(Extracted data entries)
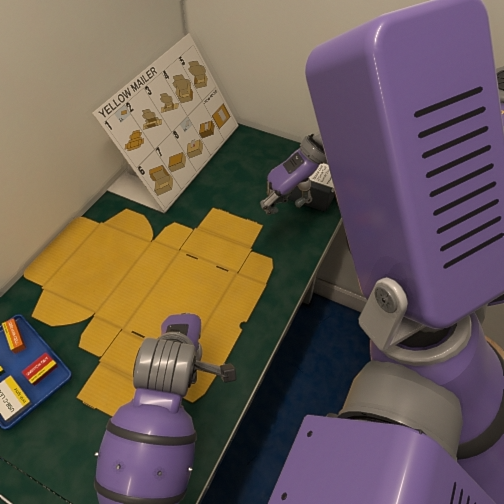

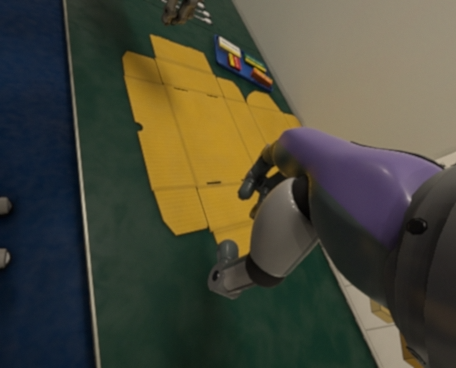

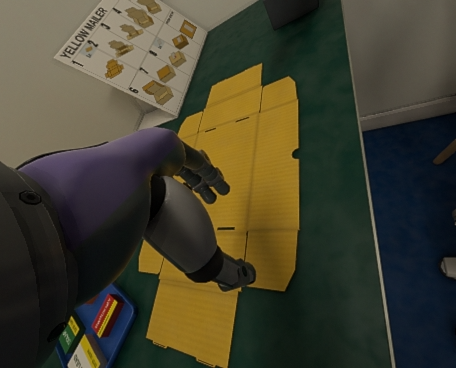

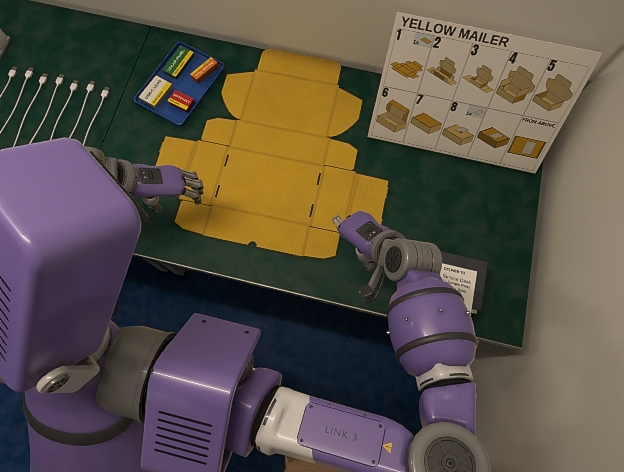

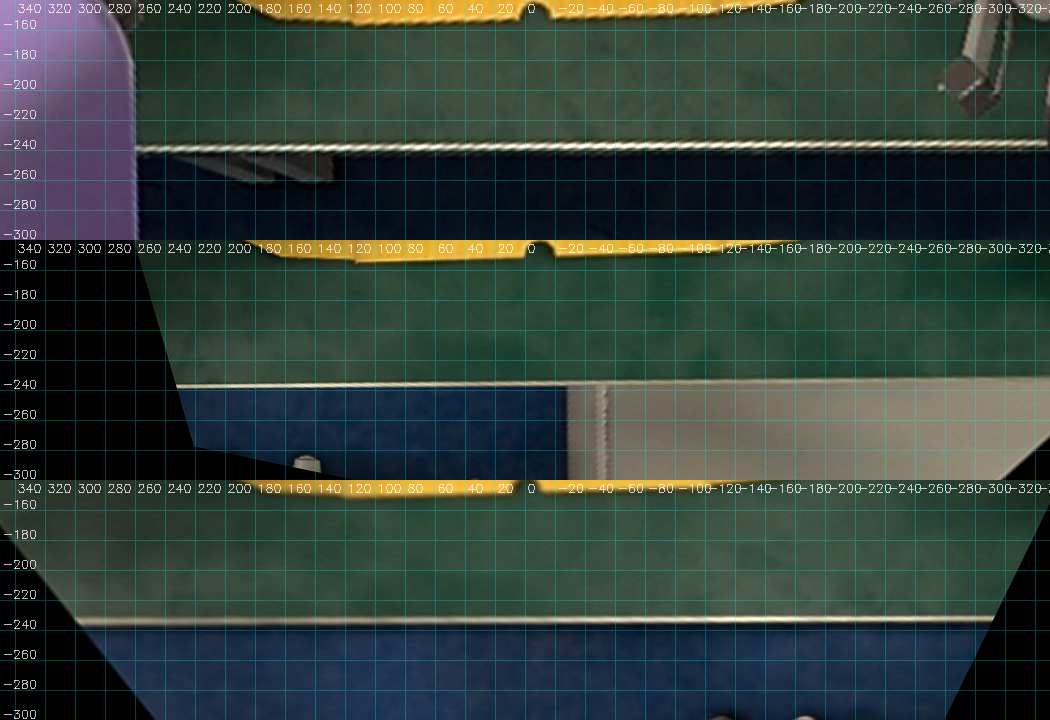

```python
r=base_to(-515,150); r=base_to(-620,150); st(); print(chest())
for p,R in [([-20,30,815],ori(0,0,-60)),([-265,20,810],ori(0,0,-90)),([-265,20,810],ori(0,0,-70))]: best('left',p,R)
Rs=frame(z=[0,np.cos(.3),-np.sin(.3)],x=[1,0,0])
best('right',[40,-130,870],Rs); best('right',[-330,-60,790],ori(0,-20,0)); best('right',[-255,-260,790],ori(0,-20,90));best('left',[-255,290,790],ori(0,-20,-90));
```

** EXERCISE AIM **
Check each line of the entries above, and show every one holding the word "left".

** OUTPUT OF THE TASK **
for p,R in [([-20,30,815],ori(0,0,-60)),([-265,20,810],ori(0,0,-90)),([-265,20,810],ori(0,0,-70))]: best('left',p,R)
best('right',[40,-130,870],Rs); best('right',[-330,-60,790],ori(0,-20,0)); best('right',[-255,-260,790],ori(0,-20,90));best('left',[-255,290,790],ori(0,-20,-90));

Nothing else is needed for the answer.